A par disso, a propriedade como um direito garantido pela Constituição Federal de 1988 não se reveste de caráter absoluto, havendo limites ao seu uso, porque deve cumprir a função social a que lhe é inerente.           

1.2 Histórico da Propriedade

No início das civilizações as formas originárias da propriedade tinham uma feição comunitária, por exemplo, entre indígenas brasileiros, ao tempo da descoberta do Brasil, havia domínio comum das coisas úteis, entre os que habitavam a mesma oca, individualizando-se, tão somente, a propriedade de certos móveis, como redes, armas e utensílios de uso próprio. O solo, por sua vez, era pertencente a toda tribo e isso, temporariamente, porque os índios não se fixavam na terra, mudavam de cinco em cinco anos [6].

Mas é no Direito Romano que se encontra a raiz histórica do direito de propriedade. É difícil precisar o momento em que surge, na sociedade romana, a primeira forma de propriedade territorial. Não é muito clara nas fontes a forma de propriedade comum na primitiva Roma. A noção de propriedade imobiliária individual, segundo algumas fontes, data à Lei das XII Tábuas. Nesse primeiro período do Direito Romano, o indivíduo recebia uma porção de terra que devia cultivar, mas, uma vez terminada a colheita, a terra voltava a ser coletiva. Paulatinamente, fixa-se o costume de conceder sempre a mesma porção de terra às mesmas pessoas ano após ano. Nesse sentido, arraiga-se no espírito romano a propriedade individual e perpétua [7].

No Direito Romano a propriedade era um direito absoluto e exclusivo, pois ao proprietário era permitido utilizar a coisa como bem entendesse, podendo até destruí-la sem que houvesse qualquer impedimento legal. O que acontecia com o imóvel e os danos que sua destruição acarretaria à sociedade como um todo não era objeto de tutela por parte do Estado. A propriedade seria, portanto, o direito ou faculdade que liga o homem a uma coisa, direito que possibilita a seu titular extrair da coisa toda a utilidade que possa lhe proporcionar [8].

Tal modelo de propriedade apresenta diferentes traços estruturais, quais sejam: a) É anterior à ordem jurídica positiva, pois decorre da própria natureza do homem (é um direito natural); b) É um direito absoluto porque não está sujeita a limites externos, assim, seu exercício não depende de qualquer condicionamento ou autorização externa; c) É um direito pleno, que seja, o titular é livre para dar a destinação que desejar ao bem, pode até mesmo optar por não atribui qualquer funcionalidade econômica ou social; d) É um direito tendencialmente perpétuo e essencialmente privado [9].

Em artigo sobre o tema Comparato assevera a importância da propriedade privada sobre a civilização greco-romana que ao lado da família e da religião doméstica teciam a organização institucional daquela sociedade.

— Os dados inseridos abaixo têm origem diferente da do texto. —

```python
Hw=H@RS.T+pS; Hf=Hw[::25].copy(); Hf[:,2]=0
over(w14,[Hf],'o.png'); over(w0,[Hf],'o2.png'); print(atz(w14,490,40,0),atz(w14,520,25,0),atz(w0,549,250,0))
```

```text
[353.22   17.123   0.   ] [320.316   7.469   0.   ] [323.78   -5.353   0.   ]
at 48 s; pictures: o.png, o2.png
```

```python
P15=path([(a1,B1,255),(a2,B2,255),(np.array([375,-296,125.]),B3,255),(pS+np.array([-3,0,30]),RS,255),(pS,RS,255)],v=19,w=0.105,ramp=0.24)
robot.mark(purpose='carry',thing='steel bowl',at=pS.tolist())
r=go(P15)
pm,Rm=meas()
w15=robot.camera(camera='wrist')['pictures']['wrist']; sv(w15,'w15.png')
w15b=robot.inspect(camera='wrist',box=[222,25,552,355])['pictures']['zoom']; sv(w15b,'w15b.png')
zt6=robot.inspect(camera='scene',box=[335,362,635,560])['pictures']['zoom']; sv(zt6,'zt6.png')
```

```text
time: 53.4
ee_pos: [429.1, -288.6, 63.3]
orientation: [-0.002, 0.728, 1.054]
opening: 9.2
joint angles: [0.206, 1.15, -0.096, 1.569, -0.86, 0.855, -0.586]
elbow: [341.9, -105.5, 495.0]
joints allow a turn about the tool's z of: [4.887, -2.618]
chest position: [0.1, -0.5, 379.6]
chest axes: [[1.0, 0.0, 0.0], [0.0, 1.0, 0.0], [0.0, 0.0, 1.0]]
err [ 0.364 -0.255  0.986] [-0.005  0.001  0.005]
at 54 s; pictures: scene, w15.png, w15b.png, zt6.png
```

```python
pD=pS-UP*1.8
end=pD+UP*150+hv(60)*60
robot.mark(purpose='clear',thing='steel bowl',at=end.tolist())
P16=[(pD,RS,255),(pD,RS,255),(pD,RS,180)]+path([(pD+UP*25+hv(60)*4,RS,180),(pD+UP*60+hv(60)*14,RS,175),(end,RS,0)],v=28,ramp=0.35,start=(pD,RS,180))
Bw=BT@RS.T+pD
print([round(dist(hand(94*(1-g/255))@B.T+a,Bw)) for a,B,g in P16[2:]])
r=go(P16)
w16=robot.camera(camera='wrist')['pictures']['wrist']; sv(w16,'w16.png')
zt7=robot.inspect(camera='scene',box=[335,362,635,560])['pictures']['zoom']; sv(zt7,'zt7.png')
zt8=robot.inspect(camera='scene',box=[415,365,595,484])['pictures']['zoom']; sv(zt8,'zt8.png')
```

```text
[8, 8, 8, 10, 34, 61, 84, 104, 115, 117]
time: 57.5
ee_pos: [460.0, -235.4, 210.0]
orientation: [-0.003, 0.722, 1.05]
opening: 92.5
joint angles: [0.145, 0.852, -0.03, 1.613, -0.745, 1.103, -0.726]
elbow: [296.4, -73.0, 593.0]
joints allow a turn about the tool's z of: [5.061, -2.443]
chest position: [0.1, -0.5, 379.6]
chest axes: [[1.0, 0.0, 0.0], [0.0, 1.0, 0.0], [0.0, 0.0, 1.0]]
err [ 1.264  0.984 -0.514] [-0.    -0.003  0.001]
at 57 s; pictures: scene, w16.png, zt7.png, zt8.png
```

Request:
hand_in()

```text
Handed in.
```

“Na organização da cidade antiga, aliás, as instituições que diziam respeito à vida privada eram mais sólidas e estáveis que as formas de governo, e distinguiam, mais do que estas, uma cidade da outra [...] Seja como for, o núcleo essencial da propriedade, em toda a evolução do Direito privado ocidental, sempre foi o de um poder jurídico soberano e exclusivo de um sujeito de direito sobre uma coisa determinada” [10].

Na Idade Média, existiu uma dualidade de sujeitos: o dono e o que explorava economicamente o imóvel, pagando ao primeiro pelo seu uso. Havia todo um sistema hereditário para garantir que o domínio permanecesse numa família de tal forma que esta não perdesse o seu poder no contexto do sistema político [11].

Neste sentido afirma Barreto [12]:

“Na Idade Média, a manifestação do direito de propriedade foi desmembrada em dois prismas: o directum e o utile. Neste sistema social, o proprietário das terras - o suserano, titular do directum - cedia a posse de parte de seu domínio ao vassalo, que exerceria o utile, e tornar-se-ia algo que hoje, sob a lente lapidada por Ihering, chama-se possuidor direto”.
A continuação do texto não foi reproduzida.